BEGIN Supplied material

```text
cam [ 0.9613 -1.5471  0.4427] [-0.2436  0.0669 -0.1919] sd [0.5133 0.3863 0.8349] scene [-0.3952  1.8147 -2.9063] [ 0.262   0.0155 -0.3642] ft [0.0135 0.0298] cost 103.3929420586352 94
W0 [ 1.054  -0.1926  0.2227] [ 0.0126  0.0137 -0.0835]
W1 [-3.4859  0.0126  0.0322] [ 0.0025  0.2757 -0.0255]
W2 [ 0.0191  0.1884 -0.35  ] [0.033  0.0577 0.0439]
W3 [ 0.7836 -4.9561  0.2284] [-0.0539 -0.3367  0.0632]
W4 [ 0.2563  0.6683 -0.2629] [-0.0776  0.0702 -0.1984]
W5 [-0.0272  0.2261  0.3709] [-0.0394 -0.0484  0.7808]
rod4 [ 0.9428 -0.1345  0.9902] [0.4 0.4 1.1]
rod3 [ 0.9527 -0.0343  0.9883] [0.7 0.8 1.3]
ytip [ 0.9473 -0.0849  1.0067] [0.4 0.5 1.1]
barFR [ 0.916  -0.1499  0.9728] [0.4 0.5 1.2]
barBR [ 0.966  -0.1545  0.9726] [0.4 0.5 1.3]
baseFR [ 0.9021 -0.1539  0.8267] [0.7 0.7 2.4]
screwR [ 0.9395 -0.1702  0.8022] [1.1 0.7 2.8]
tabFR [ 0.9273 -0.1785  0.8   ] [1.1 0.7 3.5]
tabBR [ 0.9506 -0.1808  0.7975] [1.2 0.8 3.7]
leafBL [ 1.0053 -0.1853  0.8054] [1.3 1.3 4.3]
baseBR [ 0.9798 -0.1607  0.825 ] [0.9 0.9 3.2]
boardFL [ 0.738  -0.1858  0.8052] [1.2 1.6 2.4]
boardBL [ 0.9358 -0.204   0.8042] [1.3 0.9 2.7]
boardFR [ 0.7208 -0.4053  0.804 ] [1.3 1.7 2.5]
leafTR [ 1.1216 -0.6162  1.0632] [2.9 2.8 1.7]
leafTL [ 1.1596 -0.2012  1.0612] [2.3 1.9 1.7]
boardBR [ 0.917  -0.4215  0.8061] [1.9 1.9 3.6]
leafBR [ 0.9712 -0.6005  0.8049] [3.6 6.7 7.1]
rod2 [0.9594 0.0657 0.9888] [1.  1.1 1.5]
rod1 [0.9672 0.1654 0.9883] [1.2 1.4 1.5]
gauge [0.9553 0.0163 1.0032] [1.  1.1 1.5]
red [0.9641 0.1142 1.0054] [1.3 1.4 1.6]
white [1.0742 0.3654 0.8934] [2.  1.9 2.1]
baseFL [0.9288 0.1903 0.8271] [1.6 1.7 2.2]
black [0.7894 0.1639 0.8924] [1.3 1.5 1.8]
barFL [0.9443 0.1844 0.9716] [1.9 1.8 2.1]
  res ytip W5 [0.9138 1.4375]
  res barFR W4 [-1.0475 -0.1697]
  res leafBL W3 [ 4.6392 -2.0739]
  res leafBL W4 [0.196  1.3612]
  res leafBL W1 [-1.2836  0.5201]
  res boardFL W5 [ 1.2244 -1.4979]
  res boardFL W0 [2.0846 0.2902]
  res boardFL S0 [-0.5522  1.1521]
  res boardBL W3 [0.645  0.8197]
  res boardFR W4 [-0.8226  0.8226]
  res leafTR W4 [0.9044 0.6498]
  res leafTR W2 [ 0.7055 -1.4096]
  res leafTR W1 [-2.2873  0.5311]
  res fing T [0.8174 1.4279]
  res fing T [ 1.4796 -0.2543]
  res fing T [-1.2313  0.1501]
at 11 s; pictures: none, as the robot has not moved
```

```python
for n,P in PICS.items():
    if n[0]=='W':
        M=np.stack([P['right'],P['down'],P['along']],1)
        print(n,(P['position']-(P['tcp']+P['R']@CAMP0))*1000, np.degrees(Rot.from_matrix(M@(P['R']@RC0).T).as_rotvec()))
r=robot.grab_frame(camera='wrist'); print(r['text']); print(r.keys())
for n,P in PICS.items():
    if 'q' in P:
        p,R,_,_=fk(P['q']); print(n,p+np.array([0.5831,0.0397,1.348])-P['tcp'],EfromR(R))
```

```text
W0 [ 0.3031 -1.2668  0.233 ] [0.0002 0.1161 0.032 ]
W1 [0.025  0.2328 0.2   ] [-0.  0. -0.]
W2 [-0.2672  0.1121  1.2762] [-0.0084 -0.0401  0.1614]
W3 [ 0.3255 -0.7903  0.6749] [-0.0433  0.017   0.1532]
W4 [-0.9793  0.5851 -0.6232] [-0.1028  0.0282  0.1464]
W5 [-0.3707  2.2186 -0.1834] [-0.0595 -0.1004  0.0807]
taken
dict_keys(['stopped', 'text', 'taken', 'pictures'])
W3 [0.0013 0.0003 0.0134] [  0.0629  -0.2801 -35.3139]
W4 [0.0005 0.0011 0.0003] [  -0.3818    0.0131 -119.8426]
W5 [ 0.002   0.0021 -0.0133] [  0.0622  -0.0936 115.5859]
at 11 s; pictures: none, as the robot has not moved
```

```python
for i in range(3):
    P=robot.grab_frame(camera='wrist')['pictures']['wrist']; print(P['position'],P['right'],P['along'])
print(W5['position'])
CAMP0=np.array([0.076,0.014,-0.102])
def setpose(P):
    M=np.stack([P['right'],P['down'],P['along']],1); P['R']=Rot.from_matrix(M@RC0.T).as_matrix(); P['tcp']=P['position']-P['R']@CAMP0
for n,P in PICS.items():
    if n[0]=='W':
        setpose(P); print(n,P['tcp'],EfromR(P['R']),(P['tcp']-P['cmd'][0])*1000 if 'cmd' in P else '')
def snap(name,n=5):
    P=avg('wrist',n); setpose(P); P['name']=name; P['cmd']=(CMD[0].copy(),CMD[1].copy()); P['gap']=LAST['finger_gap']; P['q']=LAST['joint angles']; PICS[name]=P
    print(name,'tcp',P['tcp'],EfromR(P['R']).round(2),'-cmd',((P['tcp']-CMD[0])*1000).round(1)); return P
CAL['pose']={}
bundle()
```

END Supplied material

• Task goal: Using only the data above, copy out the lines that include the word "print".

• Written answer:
        print(n,(P['position']-(P['tcp']+P['R']@CAMP0))*1000, np.degrees(Rot.from_matrix(M@(P['R']@RC0).T).as_rotvec()))
r=robot.grab_frame(camera='wrist'); print(r['text']); print(r.keys())
        p,R,_,_=fk(P['q']); print(n,p+np.array([0.5831,0.0397,1.348])-P['tcp'],EfromR(R))
    P=robot.grab_frame(camera='wrist')['pictures']['wrist']; print(P['position'],P['right'],P['along'])
print(W5['position'])
        setpose(P); print(n,P['tcp'],EfromR(P['R']),(P['tcp']-P['cmd'][0])*1000 if 'cmd' in P else '')
    print(name,'tcp',P['tcp'],EfromR(P['R']).round(2),'-cmd',((P['tcp']-CMD[0])*1000).round(1)); return P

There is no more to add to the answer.